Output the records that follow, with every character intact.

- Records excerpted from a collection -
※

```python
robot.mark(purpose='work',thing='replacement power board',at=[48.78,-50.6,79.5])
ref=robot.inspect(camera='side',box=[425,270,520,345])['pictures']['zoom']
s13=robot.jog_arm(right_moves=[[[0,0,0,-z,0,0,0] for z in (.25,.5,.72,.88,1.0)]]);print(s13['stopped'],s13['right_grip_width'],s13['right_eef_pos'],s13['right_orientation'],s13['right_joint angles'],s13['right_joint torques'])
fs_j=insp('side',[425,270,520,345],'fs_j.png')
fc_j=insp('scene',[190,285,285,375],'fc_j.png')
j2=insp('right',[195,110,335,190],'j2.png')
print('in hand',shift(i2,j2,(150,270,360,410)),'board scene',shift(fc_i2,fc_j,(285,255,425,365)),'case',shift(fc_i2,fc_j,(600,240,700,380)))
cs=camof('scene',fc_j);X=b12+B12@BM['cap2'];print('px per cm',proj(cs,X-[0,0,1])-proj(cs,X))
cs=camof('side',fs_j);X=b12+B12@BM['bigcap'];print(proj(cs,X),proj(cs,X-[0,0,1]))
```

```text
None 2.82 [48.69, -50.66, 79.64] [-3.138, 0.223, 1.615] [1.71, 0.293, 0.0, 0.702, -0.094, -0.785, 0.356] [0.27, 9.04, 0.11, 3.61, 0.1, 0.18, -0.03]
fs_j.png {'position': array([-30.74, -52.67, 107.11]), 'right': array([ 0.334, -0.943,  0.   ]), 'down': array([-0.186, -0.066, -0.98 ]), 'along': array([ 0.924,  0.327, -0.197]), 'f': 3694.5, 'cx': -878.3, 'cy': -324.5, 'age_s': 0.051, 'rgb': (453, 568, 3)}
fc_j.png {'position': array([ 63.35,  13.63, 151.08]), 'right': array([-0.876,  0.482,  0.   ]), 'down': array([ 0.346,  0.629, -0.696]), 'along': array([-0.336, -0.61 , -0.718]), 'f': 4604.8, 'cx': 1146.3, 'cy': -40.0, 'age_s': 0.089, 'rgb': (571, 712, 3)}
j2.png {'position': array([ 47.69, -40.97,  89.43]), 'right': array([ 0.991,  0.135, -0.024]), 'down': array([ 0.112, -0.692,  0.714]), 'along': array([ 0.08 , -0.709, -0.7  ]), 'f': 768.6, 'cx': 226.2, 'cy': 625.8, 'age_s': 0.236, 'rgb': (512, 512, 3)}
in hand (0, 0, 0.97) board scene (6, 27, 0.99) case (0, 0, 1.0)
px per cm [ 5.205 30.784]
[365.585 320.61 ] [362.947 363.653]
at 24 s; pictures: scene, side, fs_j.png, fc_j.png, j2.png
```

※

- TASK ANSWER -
```python
robot.mark(purpose='work',thing='replacement power board',at=[48.78,-50.6,79.5])
ref=robot.inspect(camera='side',box=[425,270,520,345])['pictures']['zoom']
s13=robot.jog_arm(right_moves=[[[0,0,0,-z,0,0,0] for z in (.25,.5,.72,.88,1.0)]]);print(s13['stopped'],s13['right_grip_width'],s13['right_eef_pos'],s13['right_orientation'],s13['right_joint angles'],s13['right_joint torques'])
fs_j=insp('side',[425,270,520,345],'fs_j.png')
fc_j=insp('scene',[190,285,285,375],'fc_j.png')
j2=insp('right',[195,110,335,190],'j2.png')
print('in hand',shift(i2,j2,(150,270,360,410)),'board scene',shift(fc_i2,fc_j,(285,255,425,365)),'case',shift(fc_i2,fc_j,(600,240,700,380)))
cs=camof('scene',fc_j);X=b12+B12@BM['cap2'];print('px per cm',proj(cs,X-[0,0,1])-proj(cs,X))
cs=camof('side',fs_j);X=b12+B12@BM['bigcap'];print(proj(cs,X),proj(cs,X-[0,0,1]))
```

```text
None 2.82 [48.69, -50.66, 79.64] [-3.138, 0.223, 1.615] [1.71, 0.293, 0.0, 0.702, -0.094, -0.785, 0.356] [0.27, 9.04, 0.11, 3.61, 0.1, 0.18, -0.03]
fs_j.png {'position': array([-30.74, -52.67, 107.11]), 'right': array([ 0.334, -0.943,  0.   ]), 'down': array([-0.186, -0.066, -0.98 ]), 'along': array([ 0.924,  0.327, -0.197]), 'f': 3694.5, 'cx': -878.3, 'cy': -324.5, 'age_s': 0.051, 'rgb': (453, 568, 3)}
fc_j.png {'position': array([ 63.35,  13.63, 151.08]), 'right': array([-0.876,  0.482,  0.   ]), 'down': array([ 0.346,  0.629, -0.696]), 'along': array([-0.336, -0.61 , -0.718]), 'f': 4604.8, 'cx': 1146.3, 'cy': -40.0, 'age_s': 0.089, 'rgb': (571, 712, 3)}
j2.png {'position': array([ 47.69, -40.97,  89.43]), 'right': array([ 0.991,  0.135, -0.024]), 'down': array([ 0.112, -0.692,  0.714]), 'along': array([ 0.08 , -0.709, -0.7  ]), 'f': 768.6, 'cx': 226.2, 'cy': 625.8, 'age_s': 0.236, 'rgb': (512, 512, 3)}
in hand (0, 0, 0.97) board scene (6, 27, 0.99) case (0, 0, 1.0)
px per cm [ 5.205 30.784]
[365.585 320.61 ] [362.947 363.653]
at 24 s; pictures: scene, side, fs_j.png, fc_j.png, j2.png
```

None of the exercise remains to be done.